Verwaltung lebt von Vorgängen. Und Vorgänge müssen auf eine bestimmte Art bearbeitet werden und das dauert halt seine Zeit. Das war schon immer so, daran ist nichts zu ändern!?
Falsch: Durch den Einsatz von Computern und Verbesserung der Arbeitsabläufe kann eine Menge bewegt werden. Durch meine Initiative ist in 2012 die elektronische Mängelmeldung umgesetzt worden, die seither hervorragend angenommen wird. Ein ideales Beispiel für mehr Transparenz im Verwaltungshandeln und der Optimierung von Abläufen. Seither ist jederzeit klar, wo gerade welcher Fall bearbeitet wird, der Kunde kann sehen wie "sein" Sachstand aktuell ist. Doppelmeldungen werden vermieden, da sofort sichtbar ist, dass eine defekte Laterne oder eine wilde Müllansammlung schon bekannt sind.

 

Weitere Beispiele, die ich endlich in Angriff nehmen möchte sind:

  • Umstellung des Ratsinformationssystem auf ein papierärmeres Verfahren,
  • Elektronischer Posteingang und elektronische Aktenführung,
  • Einführung von Geo-Applikationen (Bodenrichtwerte / B-Pläne online abrufbar),
  • Intelligenter Wegweiser im Rathaus,
  • Kitaplatz-Portal zur Vormerkung, Anmeldung und Verwaltung von Kitaplätzen,
  • Elektronische Ausschreibung mit Online-Ausschreibungsportal.

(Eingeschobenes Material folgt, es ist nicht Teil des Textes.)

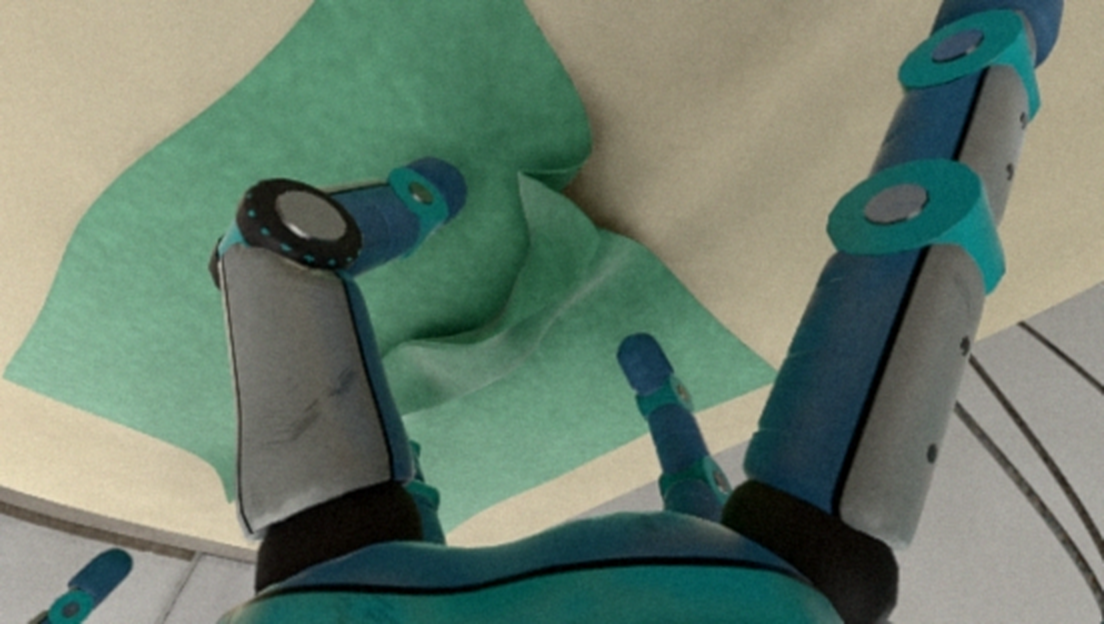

Vorgänge und Abläufe optimieren

... geht, wenn man grundsätzlich alle Prozessabläufe auf den Prüfstand stellt, um sie von „Verschwendung“ zu befreien. Verschwendung tritt immer dann auf, wenn die erbrachten Tätigkeiten keinen Beitrag zum Endprodukt liefern. Verwaltungsabläufe müssen vereinfacht und effizienter werden, damit sich das Personal wieder auf seine Kernkompetenzen konzentrieren kann. Die Lösung für Überlastung kann nicht immer nur lauten: „Mehr Personal“, stattdessen muss an der Ursache der Überlastung gearbeitet werden. Rezentralisierung kann hier eine mögliche Lösung sein ... fachliche Tätigkeiten wieder durch die zuständigen Fachleute erledigen lassen - nicht jeder Mitarbeiter muss Controller, Finanzbuchhalter und Personalsachbearbeiter in Personalunion sein, um seinen eigentlichen Job zu machen!

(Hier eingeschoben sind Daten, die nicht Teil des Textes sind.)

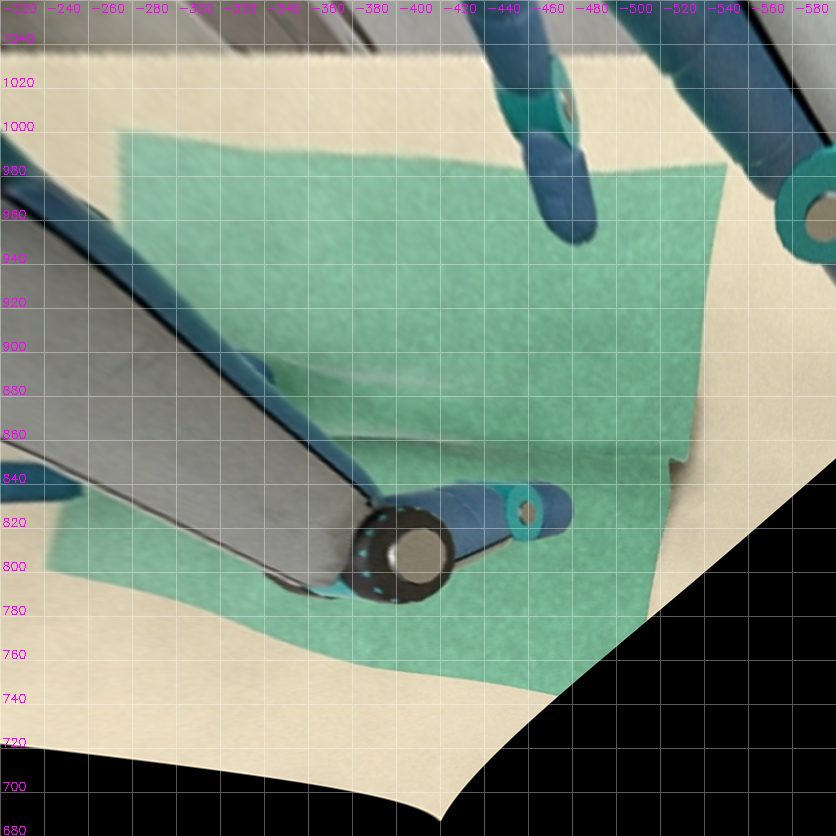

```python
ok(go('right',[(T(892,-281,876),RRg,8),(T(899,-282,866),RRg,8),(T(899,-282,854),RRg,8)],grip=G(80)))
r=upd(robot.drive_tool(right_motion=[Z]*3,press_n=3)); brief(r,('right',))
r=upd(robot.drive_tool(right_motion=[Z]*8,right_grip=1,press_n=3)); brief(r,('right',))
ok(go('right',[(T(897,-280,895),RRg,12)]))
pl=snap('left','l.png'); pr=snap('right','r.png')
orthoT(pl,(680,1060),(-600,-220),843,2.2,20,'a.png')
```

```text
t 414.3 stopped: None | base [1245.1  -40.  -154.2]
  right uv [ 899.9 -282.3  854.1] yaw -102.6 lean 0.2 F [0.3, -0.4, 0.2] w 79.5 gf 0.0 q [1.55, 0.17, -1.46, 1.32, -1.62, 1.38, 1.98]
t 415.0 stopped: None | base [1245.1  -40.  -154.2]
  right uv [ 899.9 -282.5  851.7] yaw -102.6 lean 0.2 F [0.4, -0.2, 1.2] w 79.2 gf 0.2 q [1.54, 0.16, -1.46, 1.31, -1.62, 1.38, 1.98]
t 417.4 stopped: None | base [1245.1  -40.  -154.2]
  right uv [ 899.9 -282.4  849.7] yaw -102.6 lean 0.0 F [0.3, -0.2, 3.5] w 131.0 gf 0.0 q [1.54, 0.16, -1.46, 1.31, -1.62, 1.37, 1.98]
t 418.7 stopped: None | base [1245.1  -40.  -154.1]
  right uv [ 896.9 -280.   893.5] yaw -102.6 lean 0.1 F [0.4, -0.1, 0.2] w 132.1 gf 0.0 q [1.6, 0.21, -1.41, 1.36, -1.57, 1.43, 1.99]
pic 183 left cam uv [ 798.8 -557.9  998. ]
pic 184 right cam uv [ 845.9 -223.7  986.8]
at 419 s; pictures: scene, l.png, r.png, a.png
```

Mitarbeiter müssen jedoch nicht um ihren Arbeitsplatz bangen, wenn Arbeitsabläufe optimiert werden oder Aufgaben wegfallen. Es gibt genug Alternativen den Personaletat ohne einschneidende Veränderungen zu reduzieren:

  • Stopp von Neueinstellungen,
  • keine Verlängerung von befristeten Arbeitsverhältnissen,
  • freiwilliges Umwandeln von Voll- in Teilzeit,
  • vorzeitiger Ruhestand oder ganz einfach
  • Überstundenreduzierung.

Aufgaben anpassen ...

... geht, wenn man die städtischen "Dienstleistungen" hinsichtlich ihrer markttauglichkeit“ überprüft. Wenn die Stadt für ein Dienstleistung mehr ausgibt, als sie einnimmt, muss dieses Produkt kritisch hinterfragt werden. Dies gilt besonders dann, wenn ein städtisches Angebot in Konkurrenz zu anderen Anbietern steht und nicht zu marktüblichen Preisen angeboten werden kann. 

... am Beispiel der Friedhöfe

Das Produkt „Friedhof“ muss dringend "renoviert" werden, da die Gebühren hier fast das Doppelte des marktüblichen betragen. Da das Angebot zu teuer ist, sinkt die Nachfrage. Bei sinkender Nachfrage müssen die weiter laufenden Kosten (die Fixkosten) auf immer weniger Zahler umgelegt werden. Eine Preisspirale beginnt und das Produkt wird immer unattraktiver. Hier gibt es genug Beispiele für eine erfolgreiche Produktneugestaltung (so schreiben zum Beispiel Flensburg oder Ohlsdorf nach ihrer Produktrenovierung wieder schwarze Zahlen).

... am Beispiel der Hausmeisterdienste

Das Hausmeistersystem muss grundlegend überarbeitet werden. Statt sich um Schließdienst oder Handwerkerbeauftragung zu kümmern, sollen Hausmeister mit handwerklichem Hintergrund direkt vor Ort Kleinreparaturen umsetzen. Mal einen Klassenraum streichen oder einen Wasserhahn auswechseln. Ein Scharnier in Ordnung bringen oder einen Schließzylinder tauschen – schnell, einfach, kostengünstig. Mehr Spaß an der Arbeit durch mehr Eigenverantwortung, mehr Kompetenz und mehr Selbstbestimmung. Mehr Identifikation mit dem "eigenen" Objekt.